Henry James Cambie Secondary School is a public high school in Richmond, British Columbia, part of School District 38 Richmond.

==History==
The school's facility was constructed in 1927 at the corner of Cambie and Sexsmith Roads. It accommodated grades 10 and 11 as Richmond Secondary School until 1937, when grades 8 and 9 were added, and the school’s name changed to Richmond Junior-Senior Secondary School. With the opening of a new Richmond High School on Foster Road (now Minoru Boulevard) in 1952, the original facility on Cambie Road became Cambie Junior Secondary School, serving Grades 7 to 10.

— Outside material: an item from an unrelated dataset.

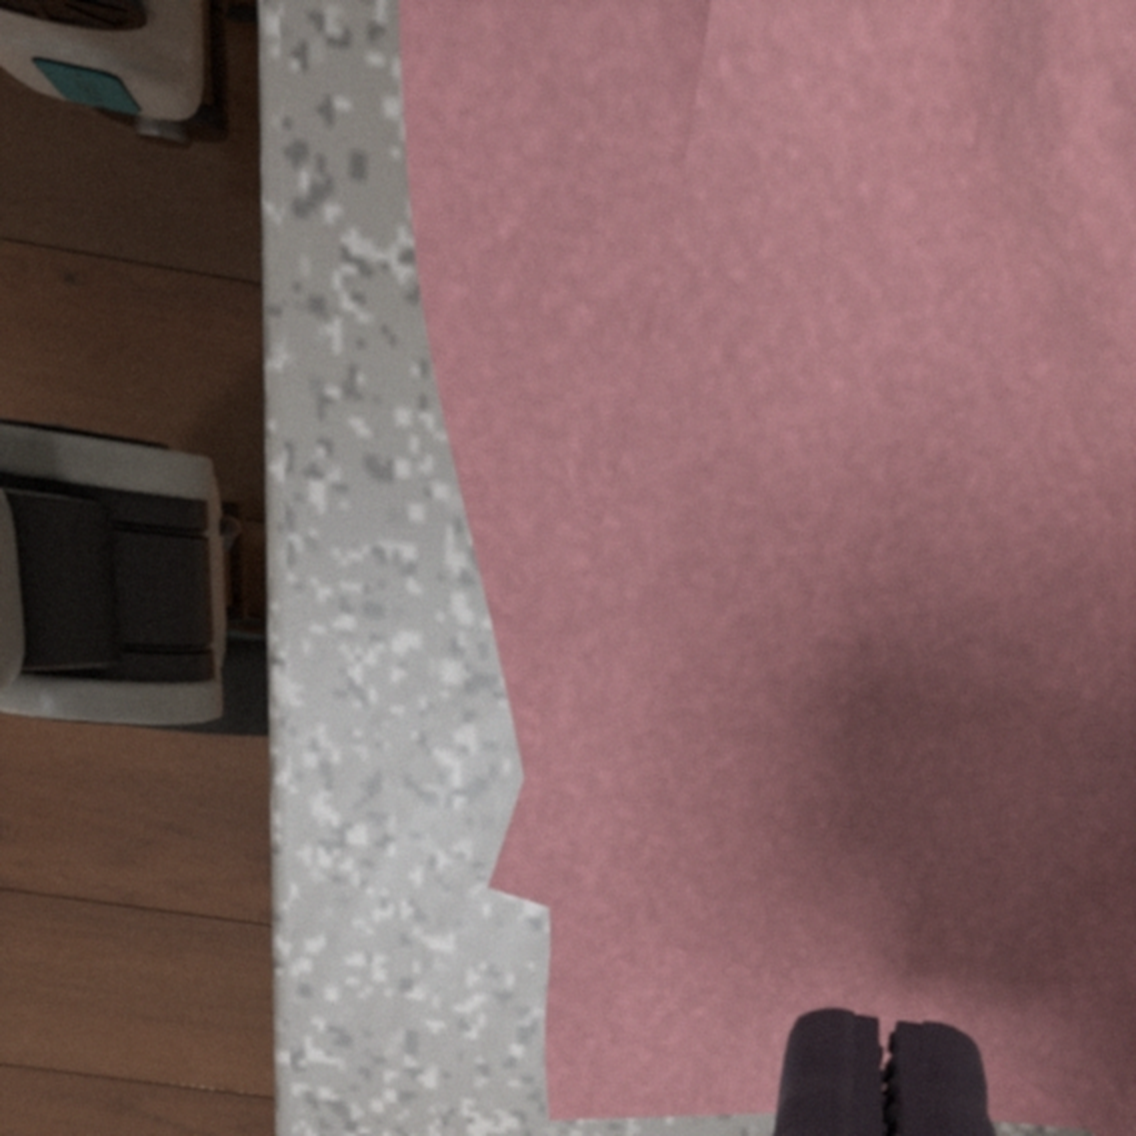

According to the city of Richmond, "The school was named after the road, but the road was named after [[Henry John Cambie|Henry James [John] Cambie]], an engineer with the Canadian Pacific Railway, who surveyed and built roads in both Vancouver and Richmond."

In 1969, money was appropriated to expand the school, including addition of a chemistry lab.

During the Royal Family's visit to Vancouver in 1971, the band from Cambie Junior Secondary school played God Save the Queen while the Union Jack was hoisted.

In 1995, the original building was replaced by a new facility at Jacombs and No. 5 Road. Renamed Henry James Cambie Secondary School, it became a junior-senior secondary school in 1996. The building on Cambie and Sexsmith roads burned down in the late 1990s.

== Curriculum ==
A 2020 study listed these curricular areas: "Applied Design, Skills & Technology, Arts Education, Career Education, Language Arts – Literacy, Language Arts – Oral Language, Language Arts – Reading, Language Arts – Writing, Mathematics / Numeracy, Physical & Health Education, Science, Social Studies".

One 2020 curricular focus was awareness and appreciation of the Hən̓q̓əmin̓əm̓ language and culture.

=== Carpentry ===
Cambie operates a carpentry apprenticeship program in which the 12th grade students undertake such projects as building cabins.

=== Technology ===
In 1999, Cambie was one of two Canadian schools selected to participate in a technology-sharing program with schools in Asia.

==Athletics==
The first gymnasium was built in 1929. It was designed by McCarter and Nairne and was 50 by 110 feet in length. It included a stage and dressing rooms.

In 1995 the school received 3 million dollars to develop playing fields adjacent to the new school building. 2 million was provided by the Canada-British Columbia Infrastructure Works Program, with the remaining $1 million being provided by the community of Richmond. The project covered 17.4 hectares and included facilities for soccer, baseball, tennis, and basketball.